Why indexes organize data in Elasticsearch - Performance Analysis
Indexes in Elasticsearch help organize data to make searching faster.
We want to know how the time to find data changes as the amount of data grows.
Analyze the time complexity of searching data using an index.
GET /my_index/_search
{
"query": {
"match": {
"title": "elasticsearch"
}
}
}
This code searches the "title" field in the "my_index" index for the word "elasticsearch".

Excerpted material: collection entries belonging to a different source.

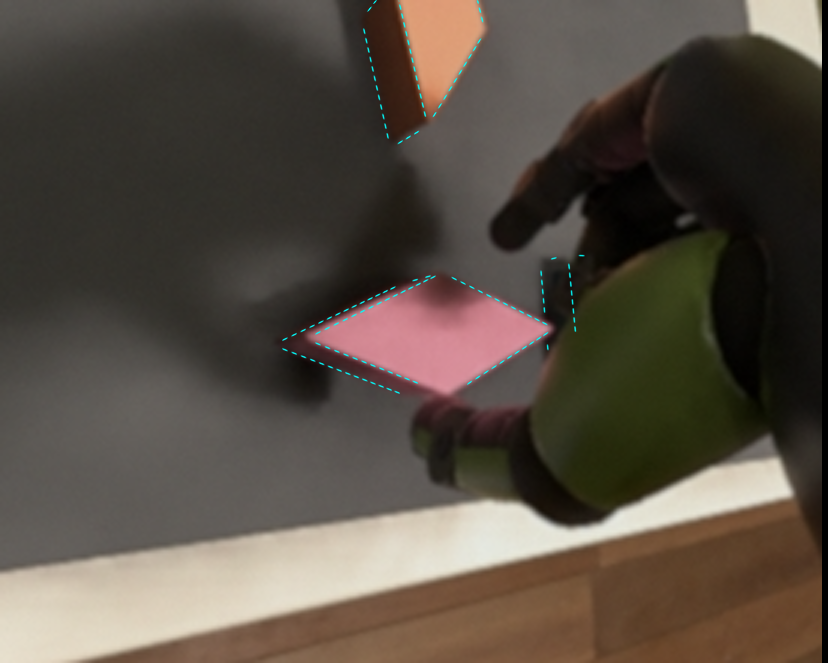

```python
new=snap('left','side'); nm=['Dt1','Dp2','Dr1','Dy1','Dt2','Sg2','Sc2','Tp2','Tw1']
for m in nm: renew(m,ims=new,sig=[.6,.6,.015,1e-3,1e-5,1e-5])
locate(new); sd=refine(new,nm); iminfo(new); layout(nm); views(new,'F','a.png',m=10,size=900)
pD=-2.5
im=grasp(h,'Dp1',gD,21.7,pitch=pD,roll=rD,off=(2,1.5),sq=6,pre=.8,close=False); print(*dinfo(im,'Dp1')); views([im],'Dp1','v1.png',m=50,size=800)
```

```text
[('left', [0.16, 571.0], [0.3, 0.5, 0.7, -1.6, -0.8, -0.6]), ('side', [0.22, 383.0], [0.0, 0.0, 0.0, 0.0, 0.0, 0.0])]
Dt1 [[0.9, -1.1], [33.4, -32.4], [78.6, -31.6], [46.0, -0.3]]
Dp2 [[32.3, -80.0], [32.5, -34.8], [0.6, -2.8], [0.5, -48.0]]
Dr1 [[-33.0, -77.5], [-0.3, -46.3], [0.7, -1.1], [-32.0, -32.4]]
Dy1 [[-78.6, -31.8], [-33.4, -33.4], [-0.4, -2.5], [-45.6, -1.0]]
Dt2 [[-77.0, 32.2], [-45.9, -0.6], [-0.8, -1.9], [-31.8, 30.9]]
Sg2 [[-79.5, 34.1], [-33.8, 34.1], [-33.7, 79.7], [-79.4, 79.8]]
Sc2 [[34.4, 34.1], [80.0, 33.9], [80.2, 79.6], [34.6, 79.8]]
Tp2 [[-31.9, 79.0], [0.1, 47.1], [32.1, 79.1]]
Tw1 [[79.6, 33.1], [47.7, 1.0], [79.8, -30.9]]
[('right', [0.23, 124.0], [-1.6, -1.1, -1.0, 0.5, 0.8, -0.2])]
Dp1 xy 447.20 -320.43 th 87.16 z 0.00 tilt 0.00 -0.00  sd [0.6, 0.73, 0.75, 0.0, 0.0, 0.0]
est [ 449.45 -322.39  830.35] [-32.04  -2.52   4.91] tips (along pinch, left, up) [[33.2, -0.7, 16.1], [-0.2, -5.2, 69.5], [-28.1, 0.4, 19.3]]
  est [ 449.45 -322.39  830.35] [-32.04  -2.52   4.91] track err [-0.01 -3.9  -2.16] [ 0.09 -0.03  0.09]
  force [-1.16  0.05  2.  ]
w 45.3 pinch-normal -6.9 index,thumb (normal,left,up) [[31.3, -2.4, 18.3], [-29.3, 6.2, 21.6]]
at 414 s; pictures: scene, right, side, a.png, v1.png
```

When searching, Elasticsearch looks through the index structure.
- Primary operation: Traversing the index tree to find matching documents.
- How many times: The search moves down the tree levels, which depends on the index size.
As the number of documents grows, the index tree grows in height slowly.
| Input Size (n) | Approx. Operations |
|---|---|
| 10 | About 3 steps down the tree |
| 100 | About 7 steps down the tree |
| 1000 | About 10 steps down the tree |
Pattern observation: The steps grow slowly compared to the number of documents, making search efficient.
Time Complexity: O(log n)
This means the search time grows slowly as data grows, because the index helps find data quickly.
[X] Wrong: "Searching an index checks every document one by one."
[OK] Correct: The index organizes data so Elasticsearch jumps directly to relevant parts, not checking all documents.
Understanding how indexes speed up search shows you know how data organization affects performance, a key skill in many programming tasks.
"What if the index was not used and Elasticsearch searched all documents directly? How would the time complexity change?"